ON APPEAL FROM THE CENTRAL LONDON

CIVIL JUSTICE CENTRE

Royal Courts of Justice

Strand

London, WC2

Monday, 13 th February 2006

B E F O R E:

LORD JUSTICE WARD

LORD JUSTICE LATHAM

LORD JUSTICE HOOPER

‘LAURENCE’

CLAIMANT/APPELLANT

- v -

COMMISSIONERS OF POLICE FOR THE METROPOLIS

DEFENDANT/RESPONDENT

(DAR Transcript of

Smith Bernal Wordwave Limited

190 Fleet Street, London EC4A 2AG

Tel No: 020 7404 1400 Fax No: 020 7831 8838

Official Shorthand Writers to the Court)

MR C CHALLENGER (instructed by Messrs Saunders & Co LLP, London WC2R 3EE) appeared on behalf of the Appellant

MR E BUCKETT (instructed by Metropolitan Police, Directorate of Legal Services) appeared on behalf of the Respondent

J U D G M E N T

1.

LORD JUSTICE LATHAM: The appellant was for some 12 years a police informer. He first became a registered informer in 1994 and his service as an informer came to an end in January 2004. During the first period up to September 2001, he was an informer in what might be described as ordinary criminal activities, fraud in particular, and indeed some quite serious fraud. But from September 2001, he became an informer in relation to the possible terrorist activity of those in the Muslim community. That appears to be accepted by the respondent. In the course of the two and a half years from September 2001 to January 2004, the material before us suggests that he could clearly have been at significant risk of harm to himself.

2.

The matter comes before this court because after he ceased to be an informer, he considered that he needed, because of the nature of his activities, substantially greater protection than he had been given. He considered that the danger that he perceived himself to be in – and not only himself, but also his family; that is his wife and child – was the result of his activities being mishandled by the respondent during the course of his period of service to him. He instructed solicitors to consider making a claim for damages for negligence, and maybe for breach of contract, in relation to his period as an informer. Their advice to him culminated in a letter of 23 March 2004 to the respondent, indicating that the appellant was seeking to make a claim in particular for what was described as significant psychiatric damage, and setting out the basis of that claim. The letter was written with the intent that the appellant should obtain disclosure, from the respondent, of material documents before the commencement of any action. In other words, it was a request for disclosure under part 31 of the CPR.

3.

The letter set out in relatively short form the details of the appellant’s activities as an informer, identifying his handlers and the general nature of the activities in which he was engaged on the respondent’s behalf. It set out the basis of the proposed claim in the following terms:

“1. His handling was not in accordance with police guidelines.

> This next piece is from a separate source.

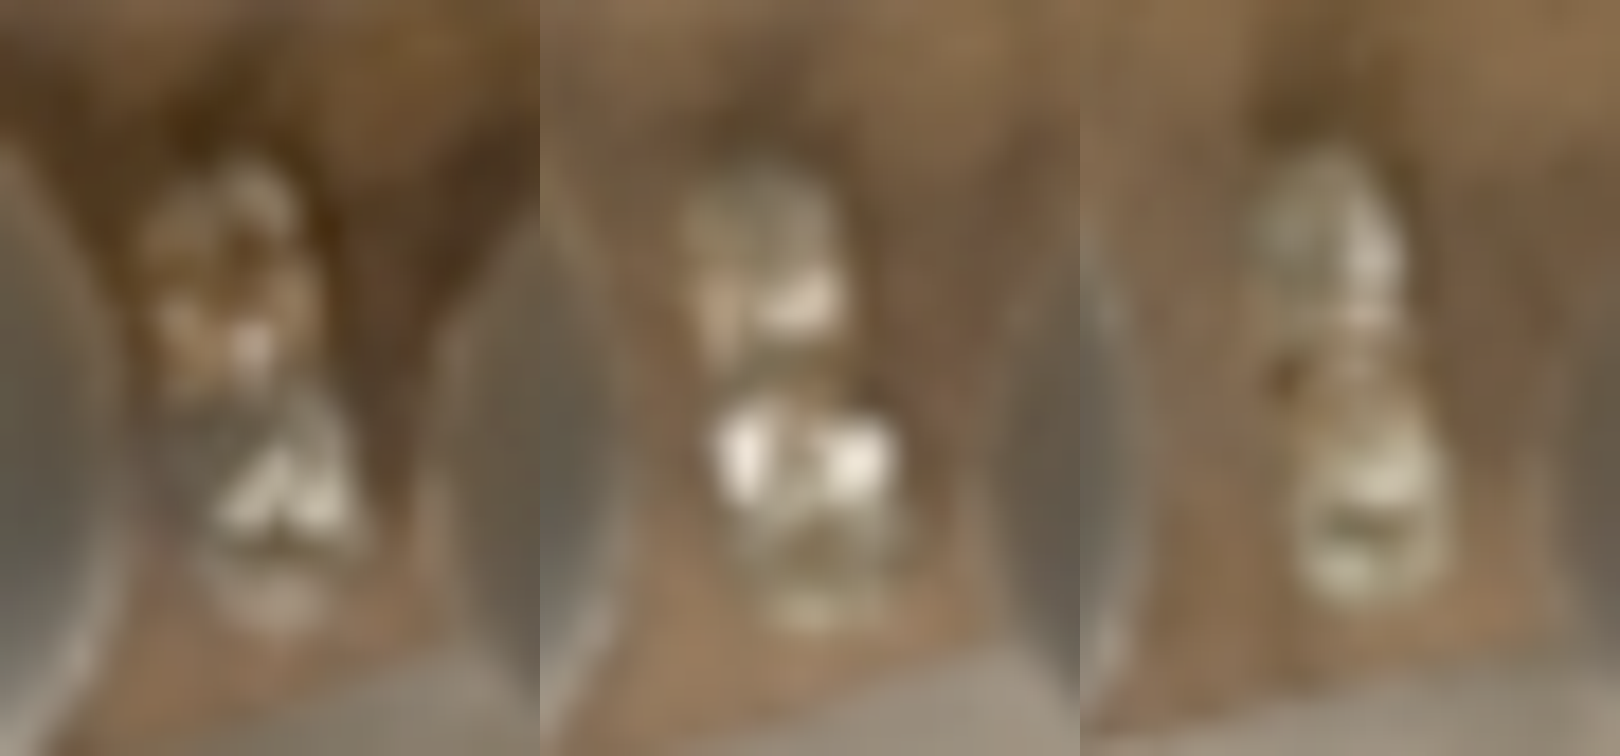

“2. He was tasked to operate far too close to his home and everyday environment such that inevitably persons against whom he has informed remain in regular contact with him.

“3. His handling was negligent. It was not appropriate in all the circumstances to subject him to the risks inherent in acting as an informer at the levels described above.

“4. In particular, he was not made aware of those risks. He was given no or inadequate training or guidance. He was given no or inadequate counselling. He was provided with neither cover nor protection when his services were summarily dispensed with.

“5. The above complaints, and in particular the failures to safeguard him or his family, were in breach of the agreement entered into between himself and his handlers under which he had become and remained an informer.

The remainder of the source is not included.